Tips to weathering the COVID-19 pandemic
While the global pandemic has caused reasons for concern for all business owners, including fabricators, remaining calm and thinking clearly to take measures that can reduce the financial impact will prove beneficial
Last week, Clear Seas Research, a company of BNP Media, which is Stone World‘s parent company, conducted a survey to see how manufacturers in the architectural, engineering and construction industries are handling/surviving the worldwide pandemic that has literally shut us down. Clear Seas Research cites that “the bringing together of industry professionals to share their experiences with the Coronavirus / COVID-19 as related to business activities, including planning, staffing, investing and marketing in an online survey, provides a collective industry perspective. This is a perspective that will continue to change over time; a perspective that can help inform the business decisions we make today, as well as our future plans. This is a perspective that can unite the industry and encourage collaboration; a perspective that will be monitored and reported as events continue to evolve.”

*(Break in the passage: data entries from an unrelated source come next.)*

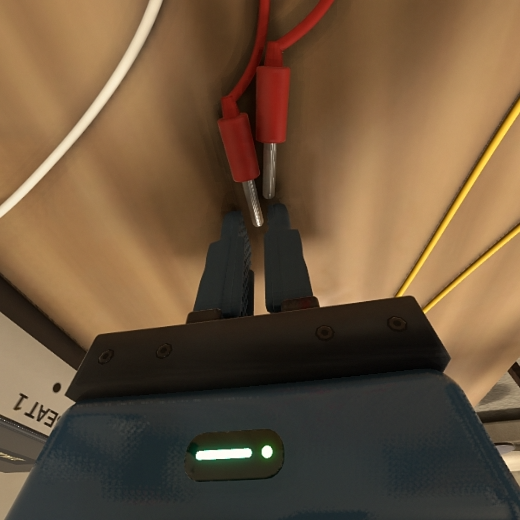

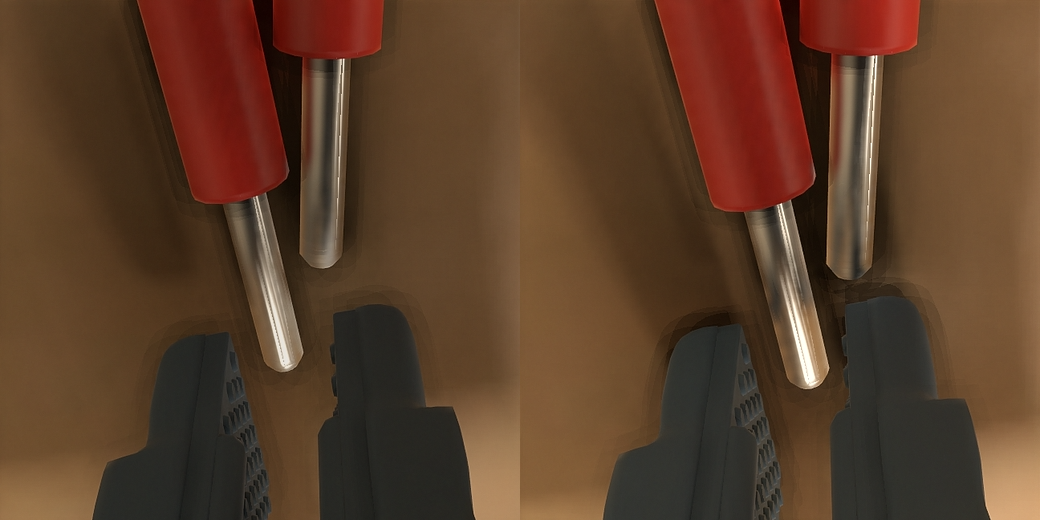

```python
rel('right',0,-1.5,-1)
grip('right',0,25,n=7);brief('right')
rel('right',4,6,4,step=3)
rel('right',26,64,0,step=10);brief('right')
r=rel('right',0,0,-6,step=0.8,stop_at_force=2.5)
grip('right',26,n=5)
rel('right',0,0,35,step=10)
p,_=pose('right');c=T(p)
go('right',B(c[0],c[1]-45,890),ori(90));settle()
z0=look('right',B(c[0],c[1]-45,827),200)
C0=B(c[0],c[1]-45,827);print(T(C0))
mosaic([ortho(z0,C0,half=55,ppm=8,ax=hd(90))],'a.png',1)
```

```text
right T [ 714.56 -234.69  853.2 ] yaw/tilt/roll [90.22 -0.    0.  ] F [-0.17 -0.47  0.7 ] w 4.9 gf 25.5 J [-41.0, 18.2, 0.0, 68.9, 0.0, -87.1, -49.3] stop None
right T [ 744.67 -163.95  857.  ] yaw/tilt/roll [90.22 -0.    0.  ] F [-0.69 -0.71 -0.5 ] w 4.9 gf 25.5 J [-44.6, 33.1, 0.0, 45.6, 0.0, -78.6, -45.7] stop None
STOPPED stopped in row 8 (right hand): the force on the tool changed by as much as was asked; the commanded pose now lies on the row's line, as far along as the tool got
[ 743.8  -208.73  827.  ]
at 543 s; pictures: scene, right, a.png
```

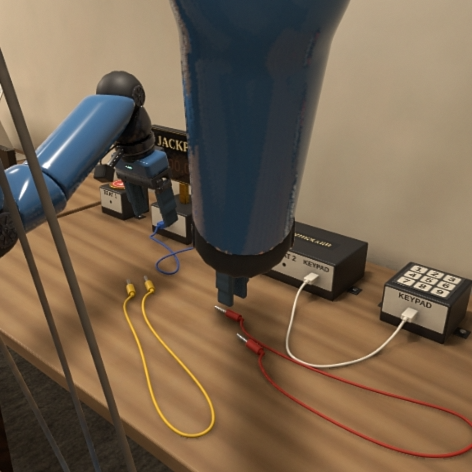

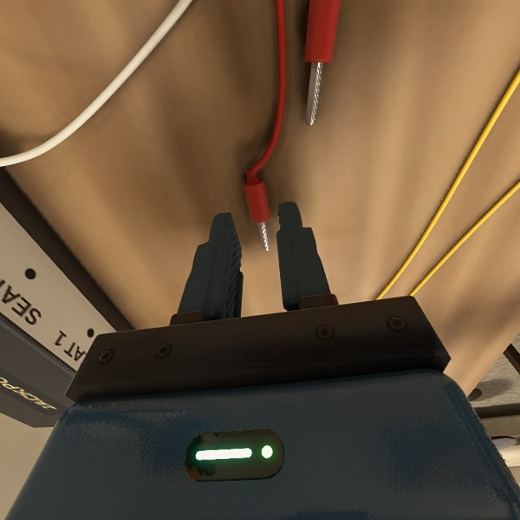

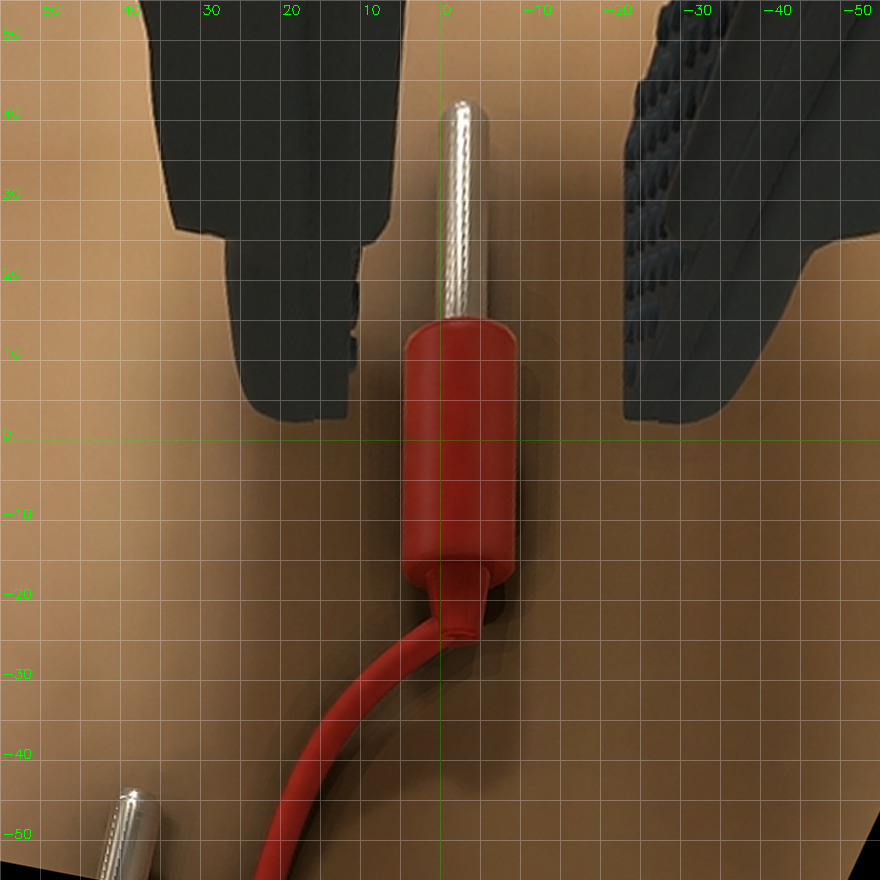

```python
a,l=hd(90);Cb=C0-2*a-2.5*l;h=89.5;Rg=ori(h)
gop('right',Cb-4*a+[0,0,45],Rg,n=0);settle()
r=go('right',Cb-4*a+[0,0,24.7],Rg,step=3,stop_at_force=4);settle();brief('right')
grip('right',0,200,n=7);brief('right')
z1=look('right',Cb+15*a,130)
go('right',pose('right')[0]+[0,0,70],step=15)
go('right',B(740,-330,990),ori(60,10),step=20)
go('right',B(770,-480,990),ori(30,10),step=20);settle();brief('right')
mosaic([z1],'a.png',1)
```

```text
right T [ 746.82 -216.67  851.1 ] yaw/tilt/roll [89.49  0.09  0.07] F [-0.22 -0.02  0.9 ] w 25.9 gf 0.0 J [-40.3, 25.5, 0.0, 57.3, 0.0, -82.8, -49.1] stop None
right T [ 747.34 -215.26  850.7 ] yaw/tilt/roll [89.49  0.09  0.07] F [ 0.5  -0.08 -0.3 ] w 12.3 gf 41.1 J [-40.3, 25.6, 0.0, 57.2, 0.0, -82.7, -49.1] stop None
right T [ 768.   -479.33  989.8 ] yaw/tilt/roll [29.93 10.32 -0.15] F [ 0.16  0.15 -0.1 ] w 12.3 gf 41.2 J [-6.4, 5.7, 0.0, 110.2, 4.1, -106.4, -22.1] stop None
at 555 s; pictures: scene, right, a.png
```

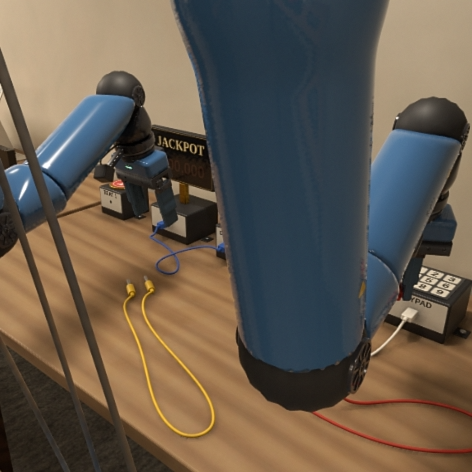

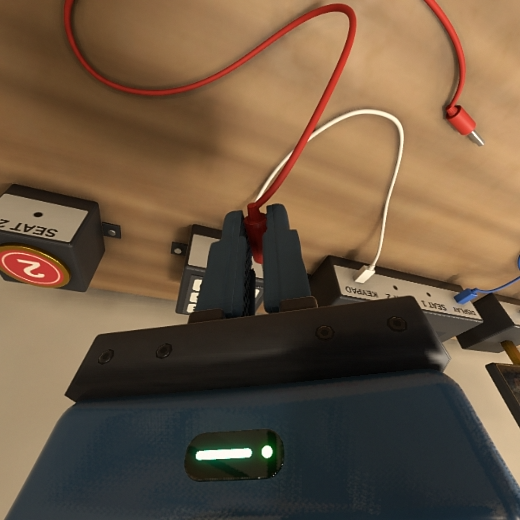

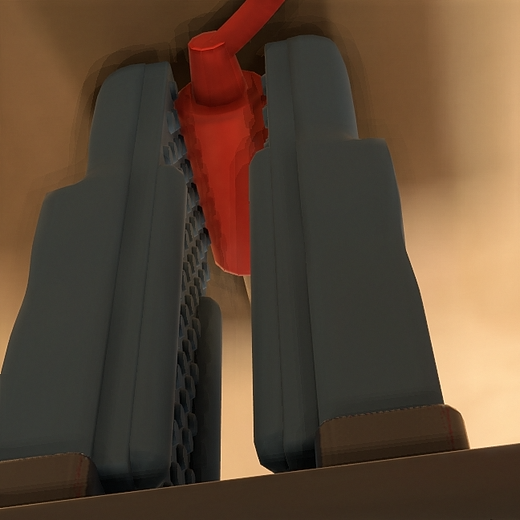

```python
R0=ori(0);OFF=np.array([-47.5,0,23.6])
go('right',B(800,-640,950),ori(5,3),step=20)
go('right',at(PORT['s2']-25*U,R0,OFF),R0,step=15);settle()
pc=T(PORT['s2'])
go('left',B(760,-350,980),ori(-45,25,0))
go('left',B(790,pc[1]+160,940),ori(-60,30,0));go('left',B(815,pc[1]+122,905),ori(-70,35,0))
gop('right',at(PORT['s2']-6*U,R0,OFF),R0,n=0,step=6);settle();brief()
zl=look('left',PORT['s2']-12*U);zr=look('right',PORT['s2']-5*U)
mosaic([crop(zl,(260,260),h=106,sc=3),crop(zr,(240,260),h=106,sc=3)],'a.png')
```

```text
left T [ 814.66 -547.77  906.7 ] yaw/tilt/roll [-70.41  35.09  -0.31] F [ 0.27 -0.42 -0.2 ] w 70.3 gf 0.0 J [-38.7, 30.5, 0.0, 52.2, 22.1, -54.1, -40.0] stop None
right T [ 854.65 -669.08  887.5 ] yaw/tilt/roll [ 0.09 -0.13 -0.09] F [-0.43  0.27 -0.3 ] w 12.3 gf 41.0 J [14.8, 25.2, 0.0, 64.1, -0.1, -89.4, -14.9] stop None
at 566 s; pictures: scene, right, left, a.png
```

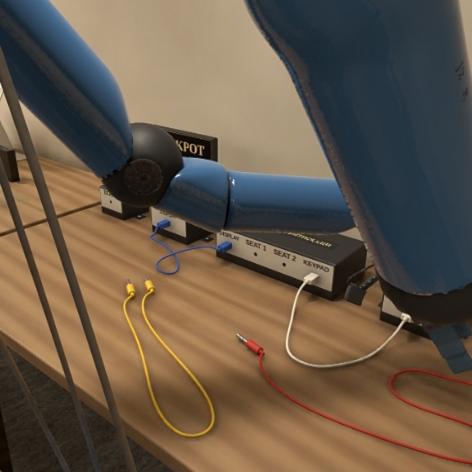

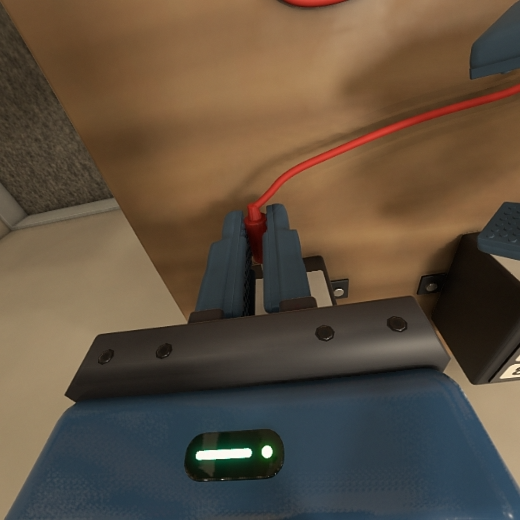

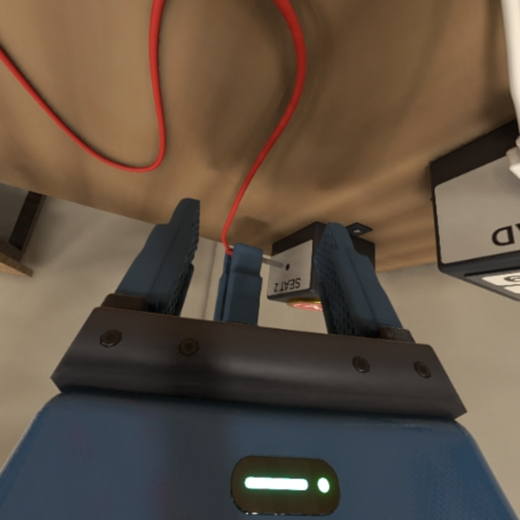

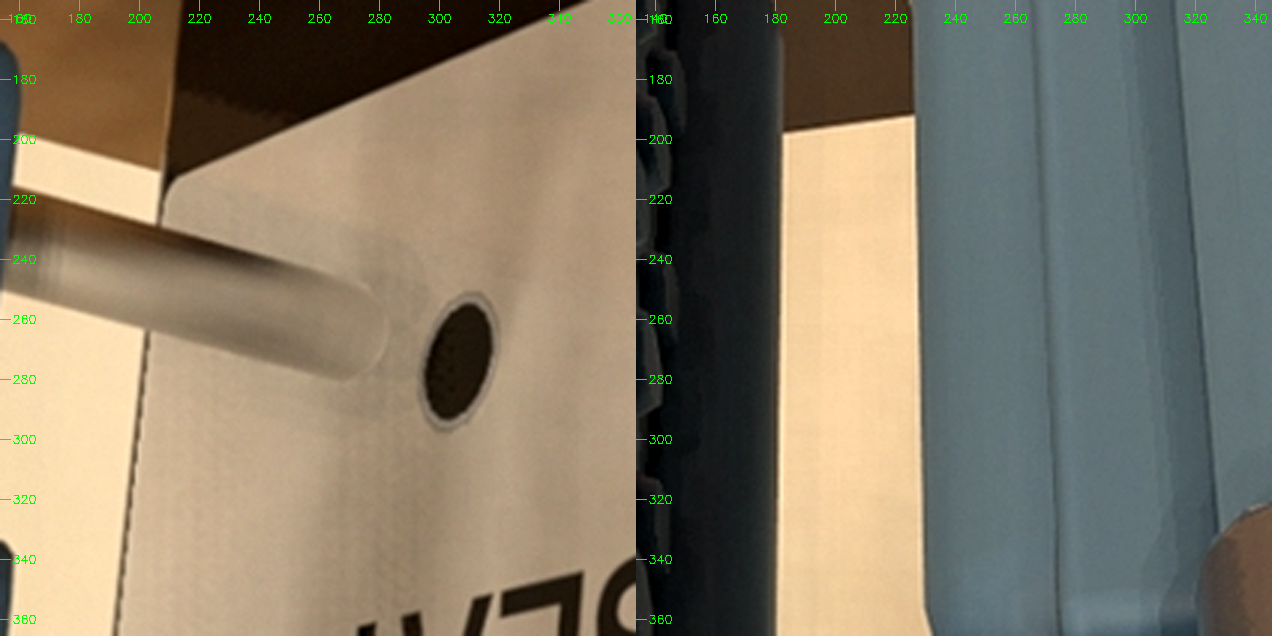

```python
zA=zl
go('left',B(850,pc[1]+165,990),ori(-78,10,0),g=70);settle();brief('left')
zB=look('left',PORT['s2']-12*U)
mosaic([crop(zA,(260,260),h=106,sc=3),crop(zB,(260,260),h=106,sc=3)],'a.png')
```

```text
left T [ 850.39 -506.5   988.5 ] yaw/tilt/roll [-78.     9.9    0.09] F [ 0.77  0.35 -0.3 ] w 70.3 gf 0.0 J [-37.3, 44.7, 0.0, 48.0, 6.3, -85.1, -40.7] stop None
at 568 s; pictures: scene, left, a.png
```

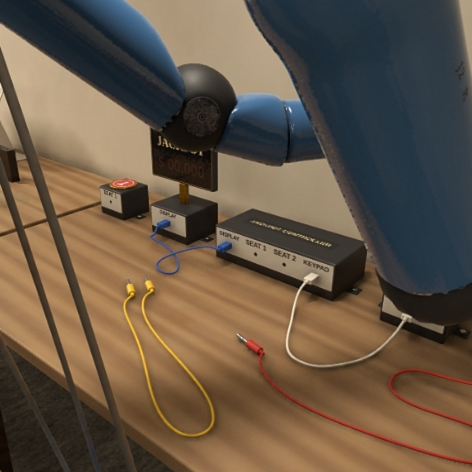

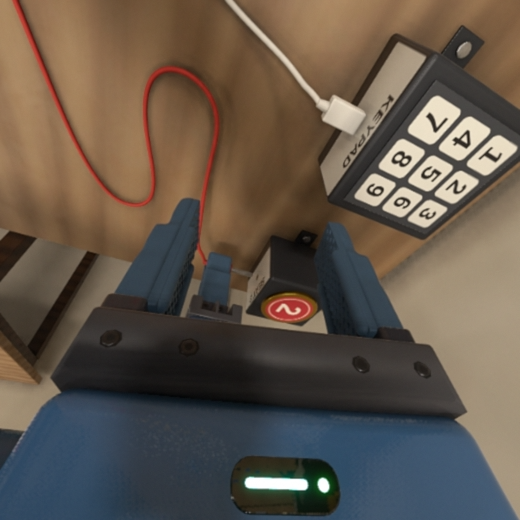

Among the points addressed in the survey is industry concern related to the pandemic and the impact on business and the economy. A total of 62% of respondents are concerned about achieving their business goals in the next three months. To make this a little more personal to the stone industry, Stone World reached out to our contributing columnist, and former fabricator himself, Eric Tryon, founder and former CEO of Premier Surfaces, to offer some advice.
“The priorities of a business have just changed overnight,” he said. “Executives should not feel guilty putting the current year’s business plan and goals on hold. Leadership teams should be applying their focus and energy on the here and now. It will not be easy; difficult decisions will have to be made. Executives who have the courage to embrace and act on this strategy will usually live to come out on the other side.”
Tryon recommends conserving cash immediately by reducing expenses; payroll being the biggest necessary reduction which is also the hardest because people and emotions are involved. “Most business owners make their biggest mistakes in this particular area,” he said. “They don't cut expenses fast enough or deep enough. They need to anticipate and make the hard decisions without allowing the emotion to get in the way.”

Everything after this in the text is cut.